Com: Ana Moreira, Alexandre Pinto, Nelson Varela, Paulo Pereira, Helder Tavares, António Cerdeira, Teresa Roby, Isabel Ruth, Alexandra Lencastre

«Os Mutantes» principais são Andreia (Moreira), que entra e sai de centros de reinserção social e vagueia por Lisboa à procura de um rapaz, e Pedro e Ricardo (Pinto e Varela), que, em situação semelhante, recorrem a toda a espécie de expedientes para sobreviver nas ruas, incluindo pequenos furtos e posar para câmaras de vídeo de holandeses pervertidos.

O filme de Teresa Villaverde começou como um documentário e isso é notório. Quase todas as cenas incluem os três personagens principais (as actrizes Roby, Ruth e Lencastre aparecem em apenas uma cena cada), e são fundamentalmente uma colagem de pequenas situações, onde a continuidade não é tão importante como a descrição gradual e pormenorizada dos seus modos de vida. Há uma certa diferença entre Andreia e os outros miúdos.
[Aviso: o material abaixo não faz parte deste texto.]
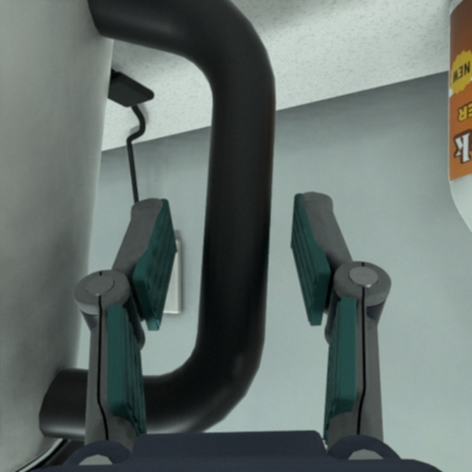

Ela parece ter sido lançada para aquela situação devido a problemas familiares (a casa da mãe não tem propriamente um aspecto miserável), enquanto eles preenchem um conceito de "habitantes das ruas" que identificamos mais facilmente.
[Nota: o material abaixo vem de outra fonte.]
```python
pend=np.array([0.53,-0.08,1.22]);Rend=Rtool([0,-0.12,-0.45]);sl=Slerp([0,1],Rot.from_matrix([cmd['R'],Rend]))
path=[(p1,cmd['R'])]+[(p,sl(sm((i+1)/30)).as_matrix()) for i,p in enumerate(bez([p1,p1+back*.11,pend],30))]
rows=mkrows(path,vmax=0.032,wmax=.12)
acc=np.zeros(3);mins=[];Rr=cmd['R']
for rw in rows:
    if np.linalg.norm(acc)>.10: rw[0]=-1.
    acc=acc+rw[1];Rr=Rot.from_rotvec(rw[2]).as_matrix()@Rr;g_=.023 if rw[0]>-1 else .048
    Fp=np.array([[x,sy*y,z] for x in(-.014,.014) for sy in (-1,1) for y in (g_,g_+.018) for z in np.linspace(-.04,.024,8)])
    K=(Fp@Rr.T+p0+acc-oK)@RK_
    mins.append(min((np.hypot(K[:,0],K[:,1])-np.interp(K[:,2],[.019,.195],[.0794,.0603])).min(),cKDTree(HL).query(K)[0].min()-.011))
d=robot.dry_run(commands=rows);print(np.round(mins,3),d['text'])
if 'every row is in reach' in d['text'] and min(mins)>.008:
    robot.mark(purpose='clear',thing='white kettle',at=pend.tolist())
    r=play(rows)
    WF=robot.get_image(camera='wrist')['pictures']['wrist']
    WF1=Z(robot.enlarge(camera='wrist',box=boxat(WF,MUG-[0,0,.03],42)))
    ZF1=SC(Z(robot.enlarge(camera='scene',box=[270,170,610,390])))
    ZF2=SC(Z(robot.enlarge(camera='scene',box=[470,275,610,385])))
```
O cenário e os personagens não é totalmente diverso do de «Ossos» (1997), mas o rumo e o tratamento formal é muito diferente. O filme de Pedro Costa era mais lento e usava (e abusava) do olhar dos personagens perdido na equipa técnica por detrás da câmara. O desespero ou o vazio da vida dos "mutantes" é representado mais pelos quadros que se desenrolam perante nós, do que pelo olhar dos actores. O símbolo de eleição de Villaverde é a inserção de vários planos, com os actores em comboios ou carros, olhando para cima, enquanto o chão se move velozmente sob eles. Aí se materializam as suas aspirações por uma liberdade que não possuem, e que provavelmente não saberão sequer como atingir. Felizmente aqui não se abusa de formalismos, nem se procura de forma demasiado forçada tentar mostrar ao espectador que há algo mais para ler nas imagens. Outras semelhanças com o referido filme são a actriz Isabel Ruth e o personagem da boa senhora que quer ajudar. Talvez até pudéssemos arranjar um outro paralelo - sexual - entre os pequenos papéis de Inês de Medeiros e de Alexandra Lencastre, meramente ao nível dos ingredientes porque as situações são inteiramente diferentes. Outro ingrediente comum: um bebé.

O realismo também é comum a «Os Mutantes», mas tendo um documentário na sua génese, tal parece surgir como inevitável. Facilmente conceberíamos um guião construído a partir de cabeçalhos de jornais bem conhecidos: "Menores explorados em filmes pedófilos", "Marginal espancado até à morte" ou "Bebé abandonado em casa de banho". A credibilidade que trespassa os diversos segmentos apoia-se firmemente nos actores, que cumprem os papéis de modo satisfatório. Alguns, de certa forma, desempenharão o seu próprio papel, pois são verdadeiros frequentadores de institutos como o que vemos no filme, mas Ana Moreira, premiada no Festival de Taormina, destaca-se de forma natural. Parece haver apenas uma cena que não funciona muito bem devido a um mau desempenho: a que envolve uma arma e um miúdo mais pequeno, que parece estar a ler o texto contrariado, de forma muito pouco natural.

No fim talvez faltasse um pouco de "ficção" a ligar a "vida real", algo que enformasse uma história e não diversos segmentos com personagens comuns, denunciando-se a presença de um cineasta e não apenas de uma câmara. Mas, como diz a realizadora, tem de haver espaço para diferentes géneros no cinema português. E nem todos optarão por filmar "fatias" da vida real, sem comentários sobre o material apresentado ou valorações morais.

[A primeira metade do filme apresentou-se de forma ligeiramente escura, tornando-se o écran subitamente mais bem iluminado. Supõe-se que foi uma "opção" do projeccionista do Monumental 2 e não do cineasta.]